Dying Matters is encouraging people to communicate their preferences for the end of their lives – what they want to happen when they are approaching the end of their lives, what they want when they are dying, and what they want to happen afterwards.
Broadly, this corresponds to the following questions:
- Where do you want to die? – at home, in a hospice, in a hospital, in a care home, or somewhere else?
- When you are approaching the end of your life, is there anything you want to do? – do you have a ‘bucket list?’
- When you are approaching the end of your life, how do you want to be cared for? – what medical support do you want? Are there any medical procedures or treatments you don’t want? Do you have a preference for who cares for you? Do you want any spiritual support (i.e. support related to meaning and purpose, whether you are religious or non-religious)?
- After you have died, what do you want to happen? – what sort of funeral do you want? Do you want your organs to be donated to help others to live? Do you want to donate your body to science? Have you made a will, is it up to date and where is it?Joining the Dying Matters Coalition will see your organisation, whatever its size, play a key role in raising awareness with communities.
Dying Matters welcomes involvement from across all sectors. Many of our supporters are organisations (of all sizes) from across the NHS and the voluntary and independent health and care sectors, including hospices, care homes, charities supporting old people, children and bereavement, from social care and housing sectors, from a wide range of faith organisations, community organisations, schools and colleges, academic bodies, trade unions, the legal profession and from the funeral sector.
Is this only relevant to people who are terminally ill?
Absolutely not.
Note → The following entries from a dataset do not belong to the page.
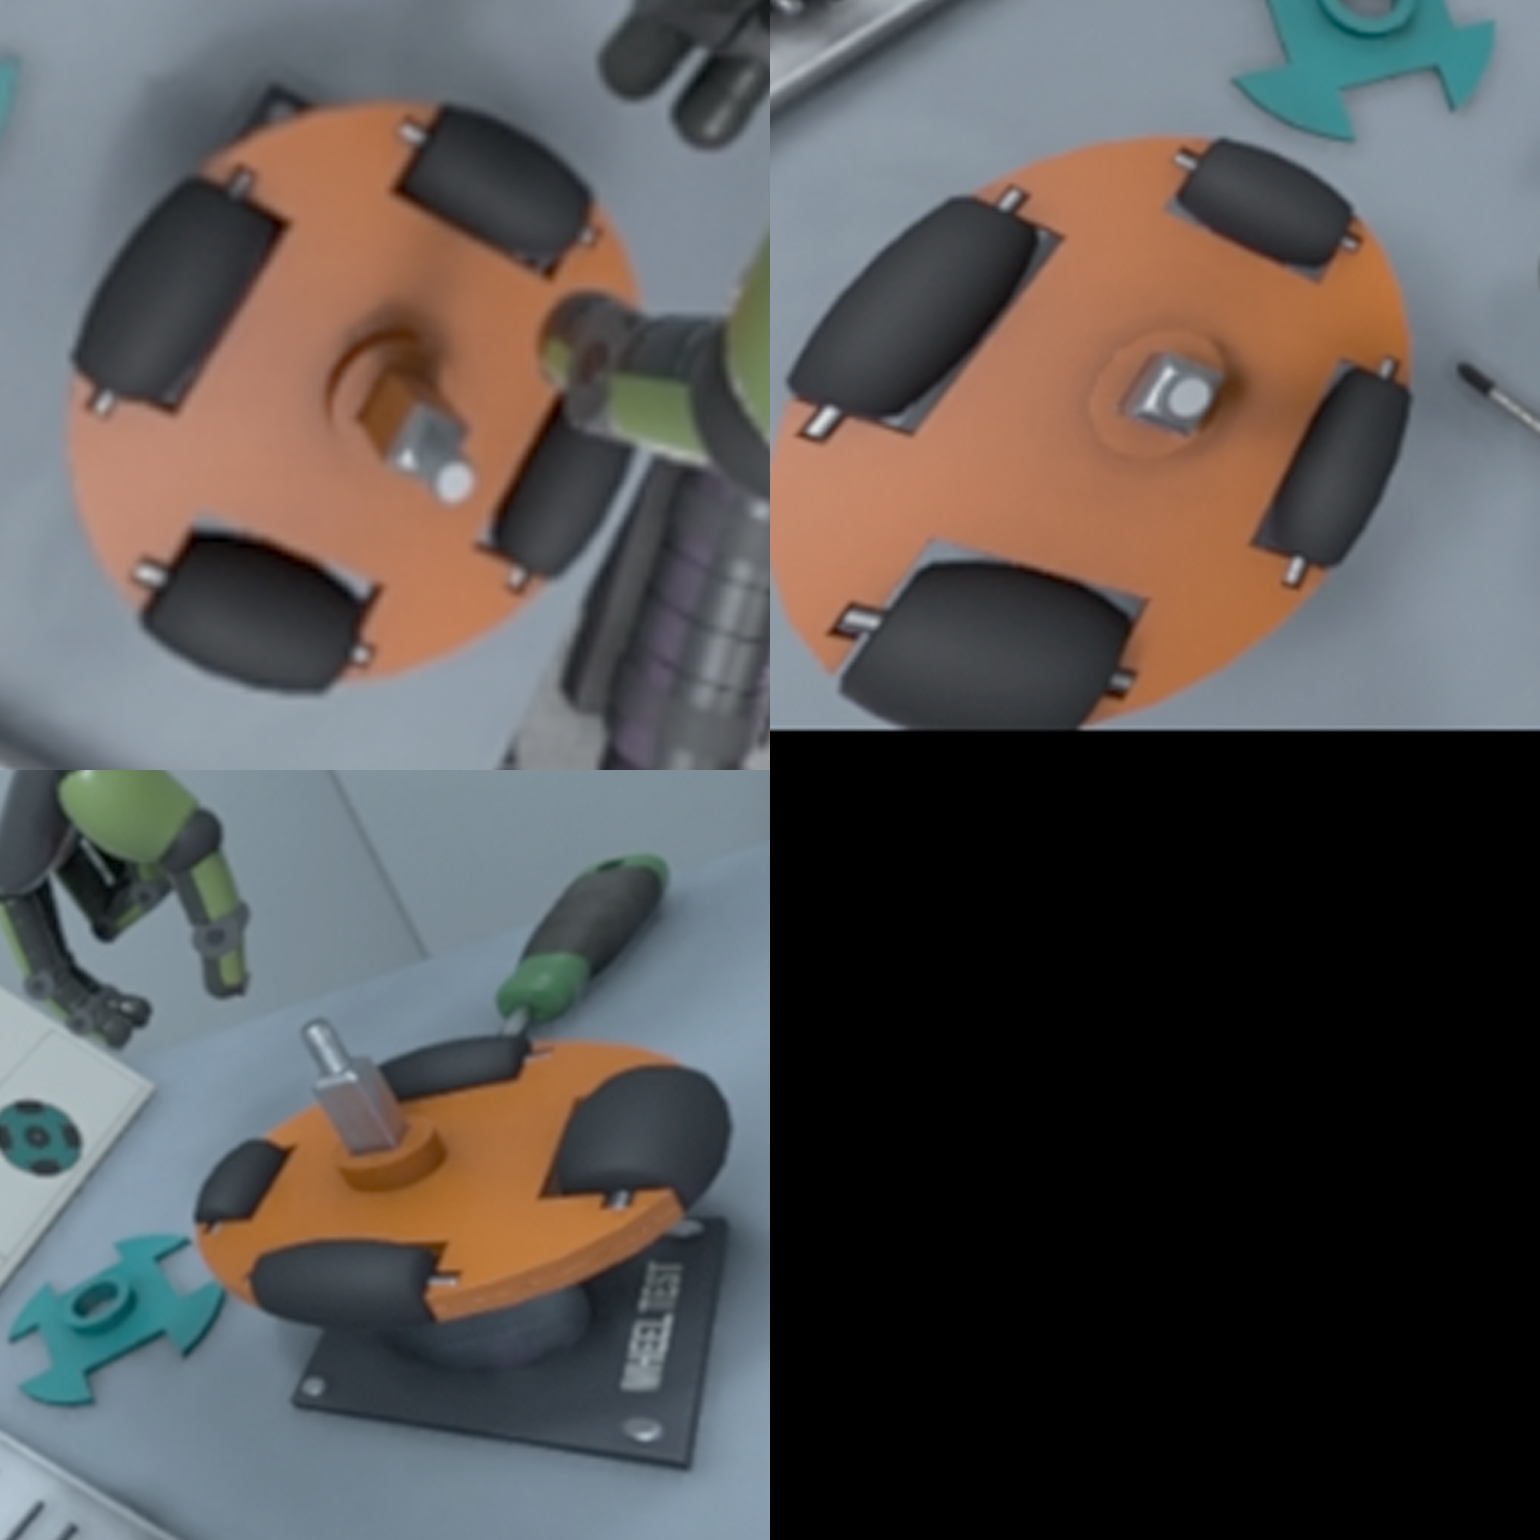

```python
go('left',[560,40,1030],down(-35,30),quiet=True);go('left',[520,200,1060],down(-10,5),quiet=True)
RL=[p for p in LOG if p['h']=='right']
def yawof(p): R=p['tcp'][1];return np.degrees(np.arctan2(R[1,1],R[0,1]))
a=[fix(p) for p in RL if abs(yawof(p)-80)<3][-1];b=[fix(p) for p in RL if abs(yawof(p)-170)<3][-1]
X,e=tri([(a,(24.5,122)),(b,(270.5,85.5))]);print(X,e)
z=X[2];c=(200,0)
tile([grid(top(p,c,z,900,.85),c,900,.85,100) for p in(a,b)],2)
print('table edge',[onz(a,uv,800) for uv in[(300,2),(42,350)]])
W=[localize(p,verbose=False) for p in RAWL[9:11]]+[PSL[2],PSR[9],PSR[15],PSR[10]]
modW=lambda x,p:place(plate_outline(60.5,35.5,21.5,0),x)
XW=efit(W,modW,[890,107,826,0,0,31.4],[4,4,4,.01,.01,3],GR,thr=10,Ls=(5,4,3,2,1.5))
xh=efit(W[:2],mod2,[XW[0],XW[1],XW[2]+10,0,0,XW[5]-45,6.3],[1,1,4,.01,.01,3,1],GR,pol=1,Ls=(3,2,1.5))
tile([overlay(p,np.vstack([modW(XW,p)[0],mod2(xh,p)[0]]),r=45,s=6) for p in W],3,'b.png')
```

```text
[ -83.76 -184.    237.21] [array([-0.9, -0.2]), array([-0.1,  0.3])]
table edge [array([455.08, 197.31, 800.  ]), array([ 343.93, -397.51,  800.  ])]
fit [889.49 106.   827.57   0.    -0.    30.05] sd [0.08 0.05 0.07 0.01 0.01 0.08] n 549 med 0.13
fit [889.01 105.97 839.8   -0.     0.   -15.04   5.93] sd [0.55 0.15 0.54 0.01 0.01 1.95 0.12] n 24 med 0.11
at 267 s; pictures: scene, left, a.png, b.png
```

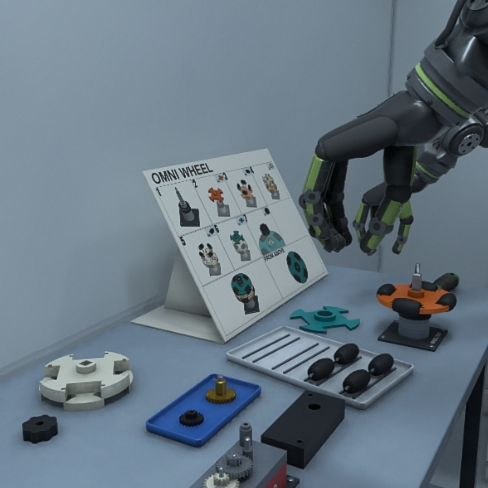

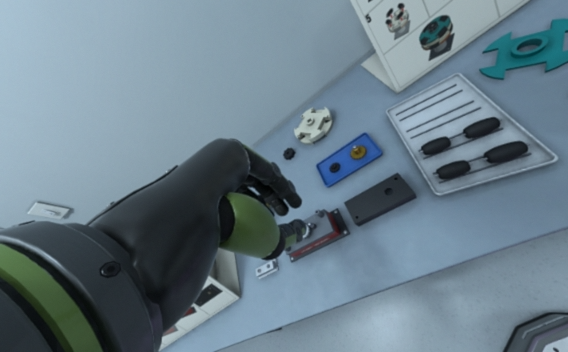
All adults, whatever age and state of heath, should talk about their preferences for end of life care. Talking about dying and death ahead of time ensures that wishes are known and appreciated if the unexpected should happen.
Does Dying Matters have an official position on euthanasia or assisted dying?
No. Dying Matters aims to get people to talk about their end of life care – what they choose to talk about during those discussions is up to them. Talking about dying, death and bereavement will help to ensure that more people die in the way they would want.